Teach the analyzer new words from R without hand-writing mecab-ko-dic CSV rows. RmecabKo fills in the context IDs and final-consonant flag, compiles the dictionary through RcppMeCab, and activates it for the session:

dict_add_words(c("은전한닢", "카비봇"), tag = "NNP")
dict_use()
pos("카비봇 출시 소식")
dict_words()
dict_remove_words("카비봇")

Pass a data frame for finer control over reading, meaning, and cost, or supply left_id/right_id to override the automatic lookup. To inspect the dictionary currently loaded by MeCab, use RcppMeCab::dictionary_info().

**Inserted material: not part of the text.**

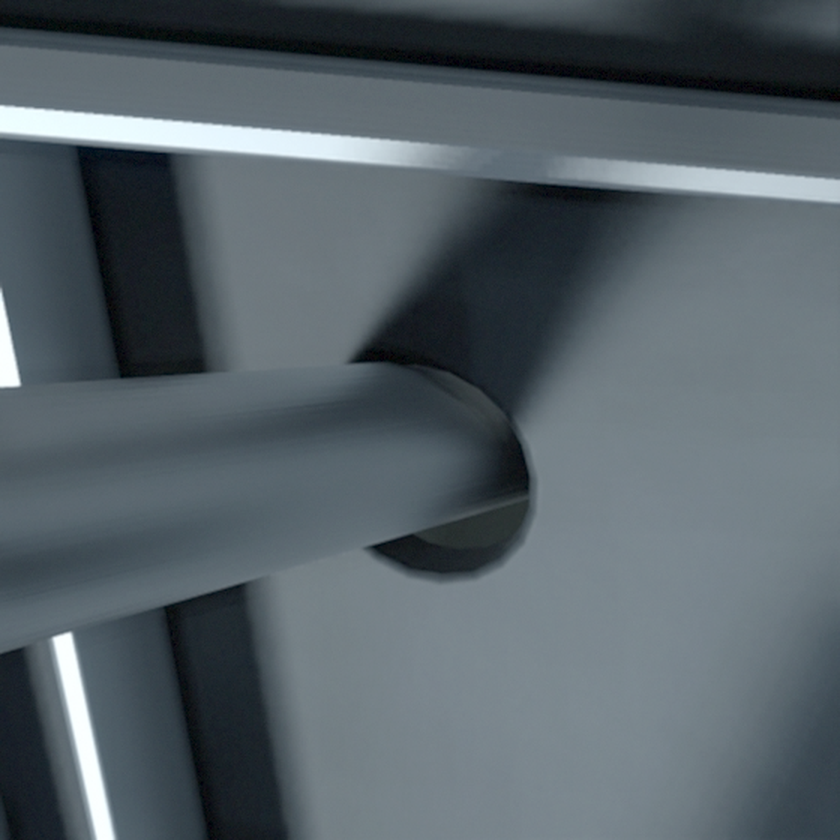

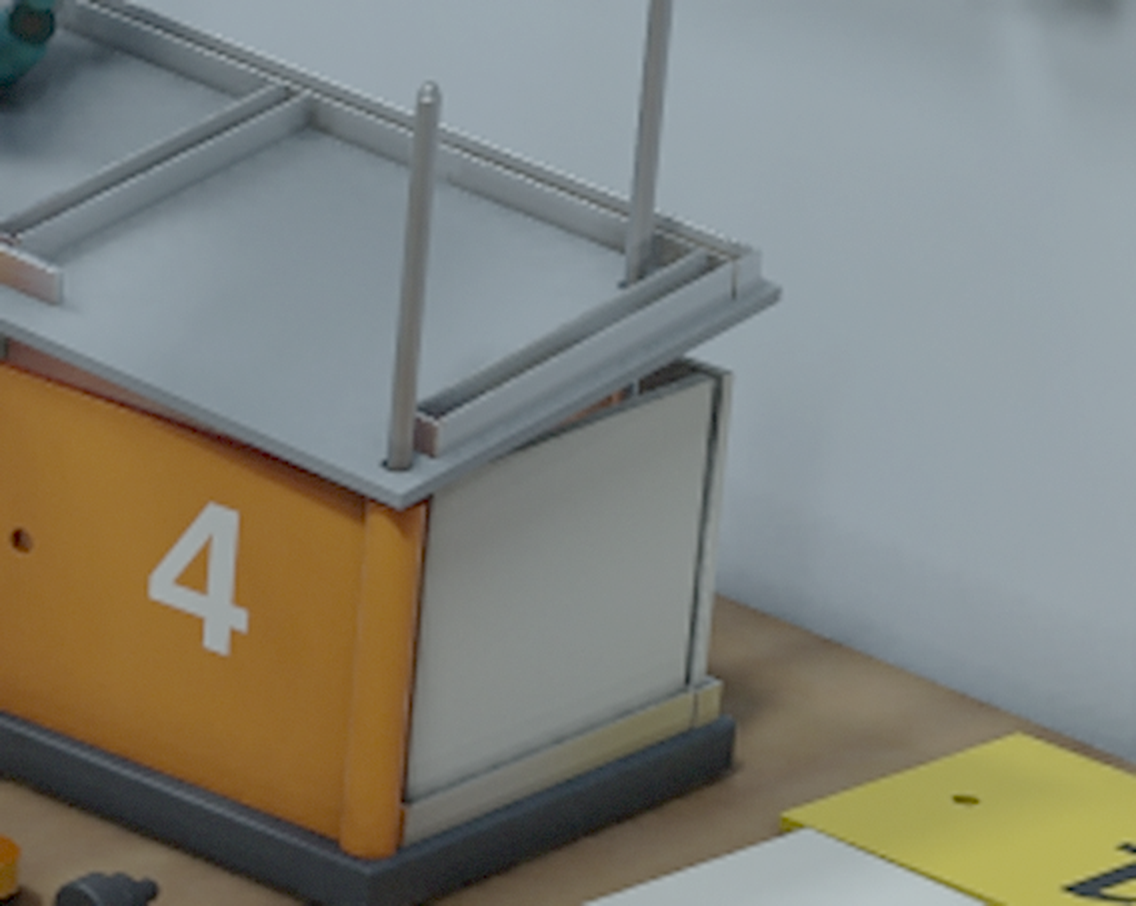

Tidytext, data, and analysis helpers

The tokenizers follow the tokenizers contract, so they drop straight into a tidy pipeline, and the package ships curated Korean data and analysis helpers:

library(dplyr)
library(tidytext)

tibble(doc = names(demo_ko), text = demo_ko) |>
  unnest_tokens(word, text, token = token_nouns) |>
  anti_join(data.frame(word = stopwords_ko_words()), by = "word") |>
  count(doc, word, sort = TRUE)

keywords_tfidf(demo_ko, div = "nouns")       # TF-IDF keywords
token_lemma("아침을 먹었다")                  # predicate dictionary forms
kwic(demo_ko, "분석")                         # keyword in context
text_normalize("분석 ㅋㅋㅋㅋ 재밌어요!!!!")  # NFC, width, run squashing
lexicon_knu()                                 # KNU sentiment lexicon

See vignette("korean-text-analysis") for a full walkthrough.

Migrating to 0.2.0

Version 0.2.0 removes the duplicated native POS implementation and relies on RcppMeCab for all MeCab integration. Existing public analysis functions are retained, with these intentional changes:

Development

The test suite includes deterministic unit tests, native n-gram tests, and an end-to-end Korean dictionary integration test. GitHub Actions checks R release on Linux, macOS, and Windows, R-devel on Linux, and verifies that a Japanese dictionary is rejected clearly.

devtools::test()
devtools::check(args = c("--as-cran", "--no-manual"))

Please report bugs and feature requests in the GitHub issue tracker.

License

RmecabKo is licensed under GPL (>= 2). See the package DESCRIPTION for details.